Denizcilik ve Kabotaj Bayramı'nın tarihi Denizcilik ve Kabotaj Bayramı'nın tarihi

Denizcilik ve Kabotaj Bayramı'nın tarihi

Denizcilik ve Kabotaj Bayramı'nın tarihi

01/07/2020 09:37

1 Temmuz 1926 tarihinde yürürlüğe giren 'Kabotaj Kanunu' ile birlikte Türkiye kendi karasularında egemenlik ve bağımsızlığını ilan etti.
BU HABERİ
PAYLAŞ

Bugün, 1 Temmuz Denizcilik ve Kabotaj Bayramı'nın 94. yılı. 1935 yılından itibaren Kabotaj Bayramı olarak kutlanan bayram, 2007 tarihinde kabotaj kelimesine denizcilik kelimesi de eklenerek Denizcilik ve Kabotaj Bayramı oldu.

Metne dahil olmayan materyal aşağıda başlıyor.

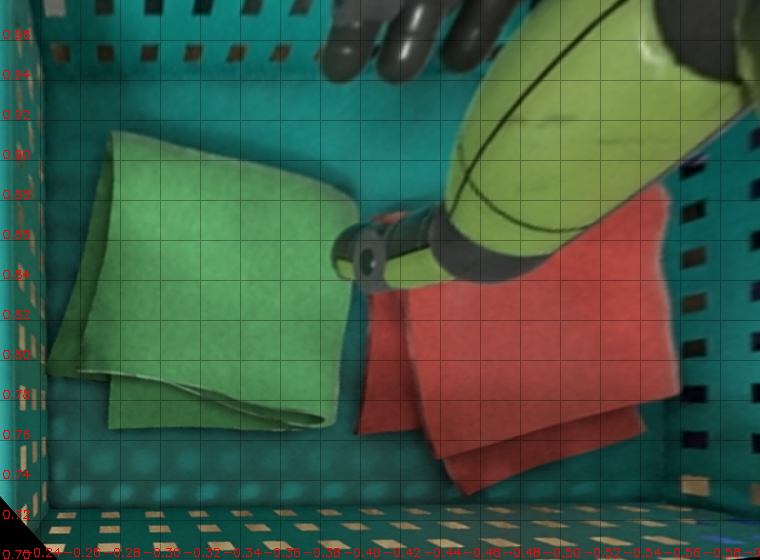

Fransızca kökenli bir sözcük olan Kabotaj, bir devletin kendi limanlarına deniz ticareti konusunda tanıdığı ayrıcalıktır. Bu ayrıcalıktan yalnızca yurttaşlarının yararlanması, millî ekonomiye önemli bir katkı sağlayacağından, devletler yabancı bandıralı gemilere kabotaj yasağı koyma yoluna gitmişlerdir. Bazı uluslararası sözleşmelerde de kabotaj yasağı koyma yetkisine ilişkin hükümler yer alır.

Kabotaj Bayramı’nın tarihi

Osmanlı Devleti'nin kapitülasyonlar çerçevesinde yabancı ülke gemilerine tanıdığı kabotaj ayrıcalığı Lozan Barış Antlaşması'yla 1923 yılında kaldırıldı. 19 Nisan 1926 tarih ve 815 sayılı “Türkiye Sahillerinde Nakliyatı Bahriye (Kabotaj) ve Limanlarla Karasuları Dahilinde İcrayı Sanat ve Ticaret Hakkındaki Kanun’’ ile Türk kıyılarında kabotaj hakkı tamamen Türk vatandaşlarına ve firmalarına verildi. 1 Temmuz 1926 gününden itibaren yürürlüğe girdi. Aynı gün Denizcilik ve Kabotaj Bayramı olarak Türk ulusuna armağan edildi.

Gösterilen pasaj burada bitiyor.